If you have documents that fall within either of those categories, you should consult a lawyer for advice on how best to show the court that the documents attract legal professional privilege, and so access to them should be denied.
If you are producing commercially sensitive information, you should be aware that the rules are not as clear, nor as favourable to you. However, courts may be inclined to protect your rights in respect of commercially sensitive information in some circumstances.
The fair balance to be struck is between the interests of the parties seeking to review the documents, and the party claiming confidentiality. Such considerations are especially relevant if you, as the subpoenaed party, are a trade rival to one of the parties to the litigation.

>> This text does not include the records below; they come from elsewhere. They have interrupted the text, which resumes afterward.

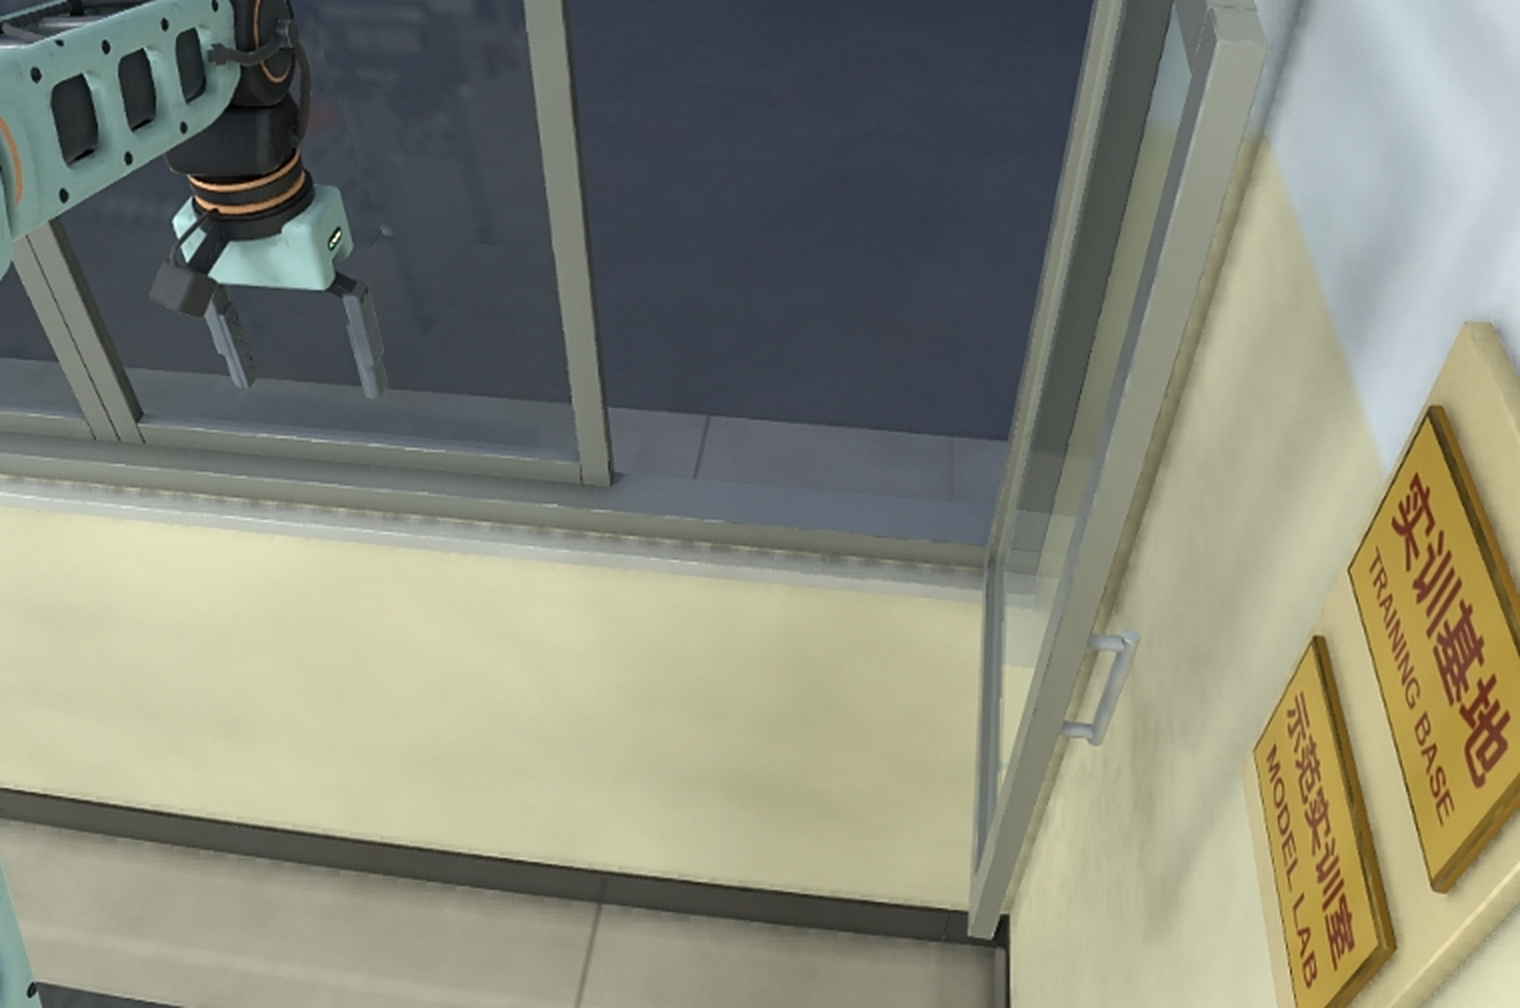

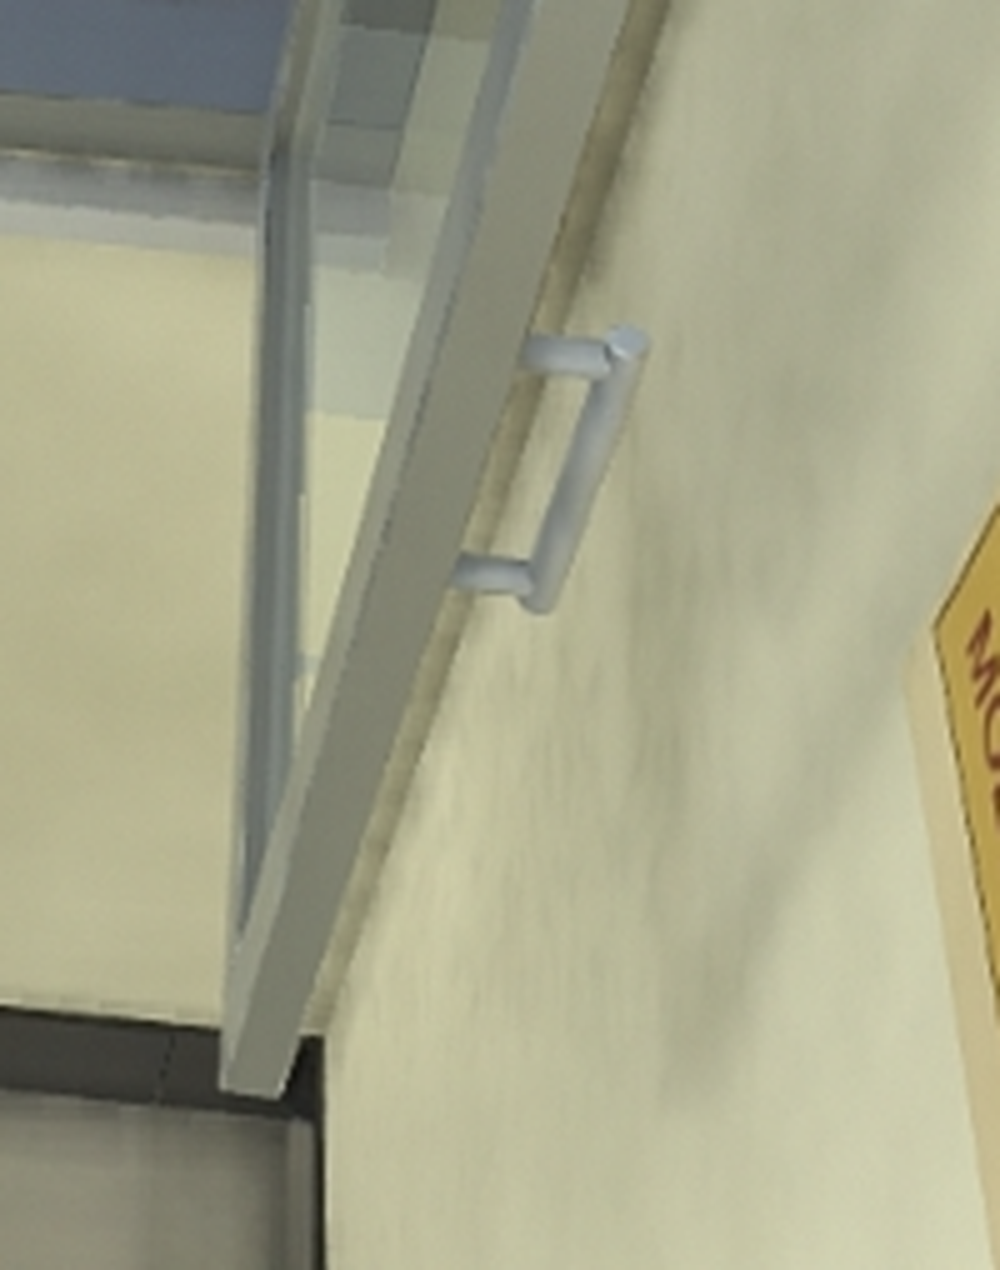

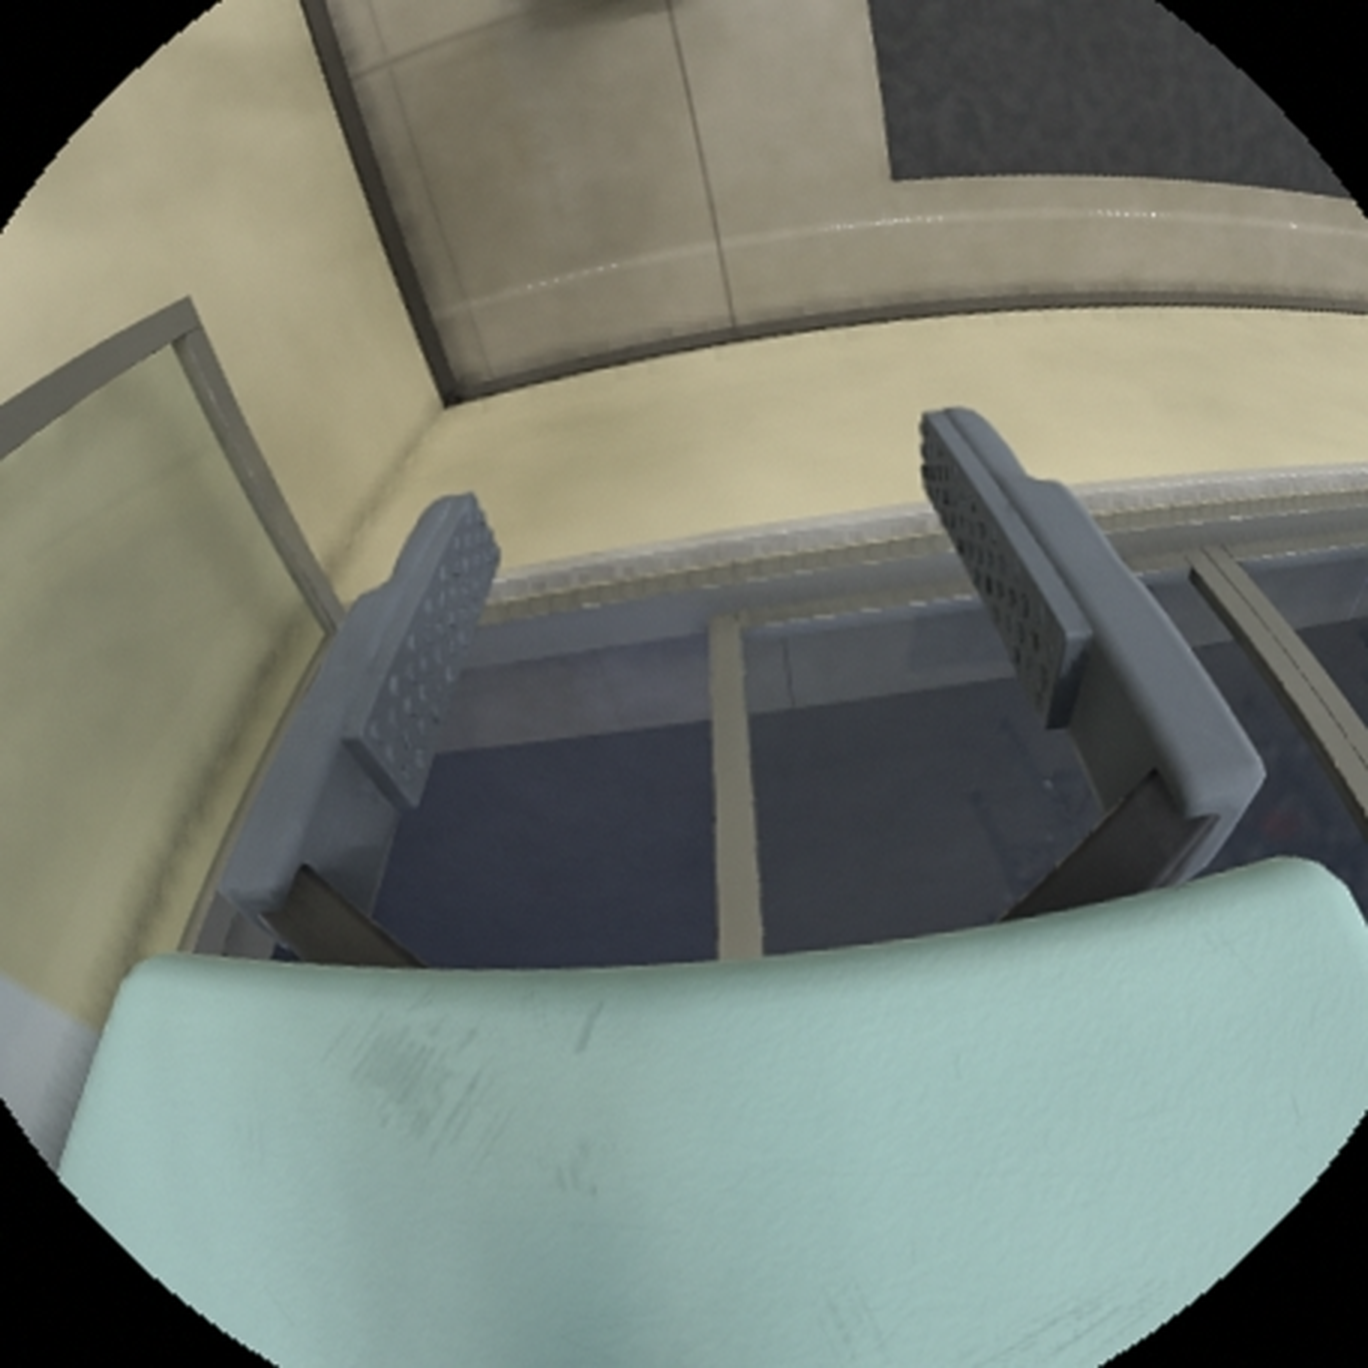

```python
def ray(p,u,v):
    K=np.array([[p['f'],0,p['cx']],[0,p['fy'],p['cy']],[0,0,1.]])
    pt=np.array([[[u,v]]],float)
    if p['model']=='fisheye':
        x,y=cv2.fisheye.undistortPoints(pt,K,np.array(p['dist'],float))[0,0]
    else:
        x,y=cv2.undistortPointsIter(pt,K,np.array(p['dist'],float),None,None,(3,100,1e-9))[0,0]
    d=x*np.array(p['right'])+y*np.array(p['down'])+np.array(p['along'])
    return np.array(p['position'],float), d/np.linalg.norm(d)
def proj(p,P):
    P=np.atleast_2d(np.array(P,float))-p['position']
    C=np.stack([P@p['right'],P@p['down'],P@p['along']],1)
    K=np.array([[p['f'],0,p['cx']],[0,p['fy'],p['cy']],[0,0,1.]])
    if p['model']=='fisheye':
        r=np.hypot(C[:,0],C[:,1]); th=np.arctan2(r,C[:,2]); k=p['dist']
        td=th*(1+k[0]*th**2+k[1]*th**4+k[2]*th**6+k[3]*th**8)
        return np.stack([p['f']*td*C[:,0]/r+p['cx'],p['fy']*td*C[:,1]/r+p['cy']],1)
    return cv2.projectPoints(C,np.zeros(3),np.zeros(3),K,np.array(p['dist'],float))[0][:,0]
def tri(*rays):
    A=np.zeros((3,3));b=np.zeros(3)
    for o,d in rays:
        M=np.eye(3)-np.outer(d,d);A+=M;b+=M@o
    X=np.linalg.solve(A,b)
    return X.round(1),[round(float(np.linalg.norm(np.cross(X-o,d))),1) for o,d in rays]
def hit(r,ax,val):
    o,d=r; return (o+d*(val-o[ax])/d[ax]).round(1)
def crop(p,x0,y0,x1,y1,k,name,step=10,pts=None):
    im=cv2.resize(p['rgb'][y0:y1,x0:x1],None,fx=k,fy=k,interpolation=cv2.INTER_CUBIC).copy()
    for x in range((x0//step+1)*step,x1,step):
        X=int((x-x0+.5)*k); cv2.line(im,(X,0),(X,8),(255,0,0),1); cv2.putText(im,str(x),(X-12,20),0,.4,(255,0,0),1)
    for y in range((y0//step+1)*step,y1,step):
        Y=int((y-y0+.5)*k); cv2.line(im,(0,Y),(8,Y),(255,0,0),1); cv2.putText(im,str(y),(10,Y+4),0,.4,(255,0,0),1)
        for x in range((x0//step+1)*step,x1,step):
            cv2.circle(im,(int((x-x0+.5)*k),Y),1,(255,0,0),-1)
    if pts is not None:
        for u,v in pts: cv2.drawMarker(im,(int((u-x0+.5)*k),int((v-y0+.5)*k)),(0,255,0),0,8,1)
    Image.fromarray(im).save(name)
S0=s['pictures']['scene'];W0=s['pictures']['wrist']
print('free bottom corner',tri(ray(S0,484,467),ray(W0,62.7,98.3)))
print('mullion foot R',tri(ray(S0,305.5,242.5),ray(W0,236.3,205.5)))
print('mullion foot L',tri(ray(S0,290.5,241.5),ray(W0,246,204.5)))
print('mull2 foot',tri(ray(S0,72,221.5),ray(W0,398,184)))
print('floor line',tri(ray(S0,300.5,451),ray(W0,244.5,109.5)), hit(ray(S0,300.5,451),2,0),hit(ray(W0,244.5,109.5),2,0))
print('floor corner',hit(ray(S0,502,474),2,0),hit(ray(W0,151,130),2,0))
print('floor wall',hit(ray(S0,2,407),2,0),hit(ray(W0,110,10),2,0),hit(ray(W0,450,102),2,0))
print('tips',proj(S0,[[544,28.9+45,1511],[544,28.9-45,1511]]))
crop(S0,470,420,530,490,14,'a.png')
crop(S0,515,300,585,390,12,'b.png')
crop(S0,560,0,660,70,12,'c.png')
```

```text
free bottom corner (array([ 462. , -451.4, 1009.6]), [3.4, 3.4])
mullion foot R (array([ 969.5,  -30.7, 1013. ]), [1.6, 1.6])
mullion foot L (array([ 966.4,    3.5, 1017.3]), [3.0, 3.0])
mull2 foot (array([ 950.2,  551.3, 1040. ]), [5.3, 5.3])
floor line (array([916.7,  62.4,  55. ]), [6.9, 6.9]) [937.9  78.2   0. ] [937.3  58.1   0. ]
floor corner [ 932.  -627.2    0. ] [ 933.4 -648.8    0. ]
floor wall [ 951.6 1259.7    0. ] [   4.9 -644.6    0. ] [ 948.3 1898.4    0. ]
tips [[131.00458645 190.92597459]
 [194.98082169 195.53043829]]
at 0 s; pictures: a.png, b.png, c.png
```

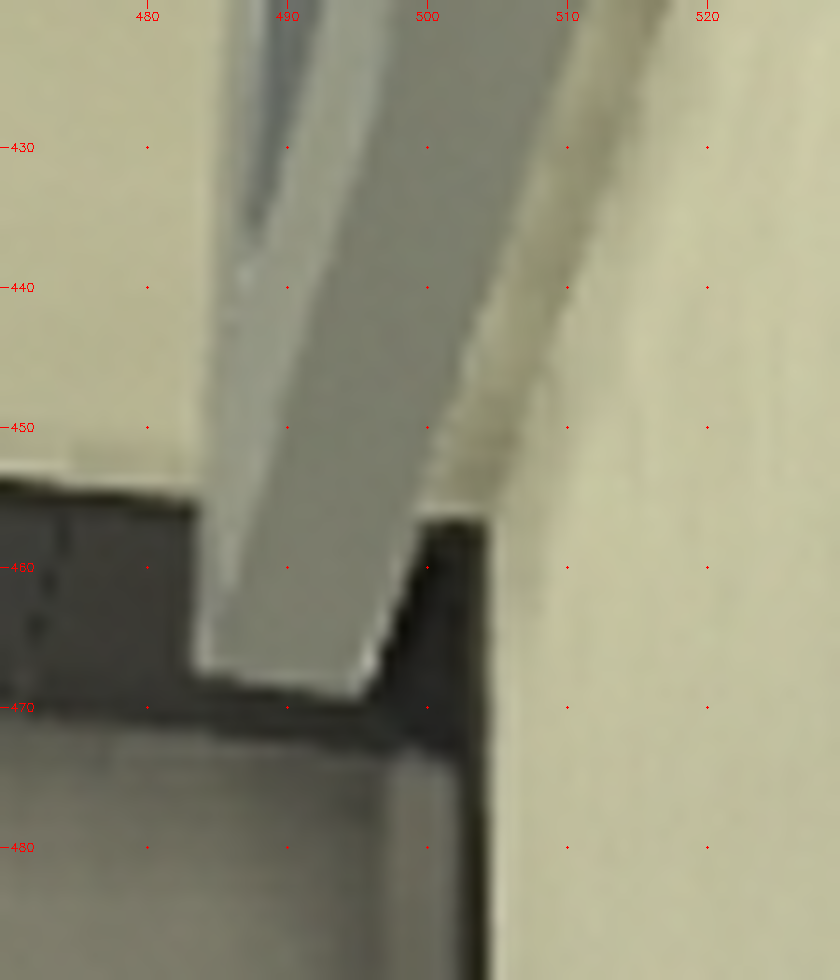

Increasingly, courts have been inclined to limit access to such documents to the legal advisers of the litigants, subject to those individuals providing a confidentiality undertaking not to disclose such information to clients or any other person.
Again, if you are producing information that is commercially sensitive, you should seek legal advice in order to best protect your information.
That concludes our examination of the issues of privilege and confidentiality in documents subject to subpoena. Remember, you need to separate the documents requested into their respective categories. If in any doubt, contact your legal adviser.
Part 4 of our series will examine the “implied undertaking”, which is a fundamental concept to litigation preventing parties from using information obtained during the course of litigation for any other purpose. The implied undertaking provides you with a degree of comfort that your information will not be misused following production pursuant to the subpoena process.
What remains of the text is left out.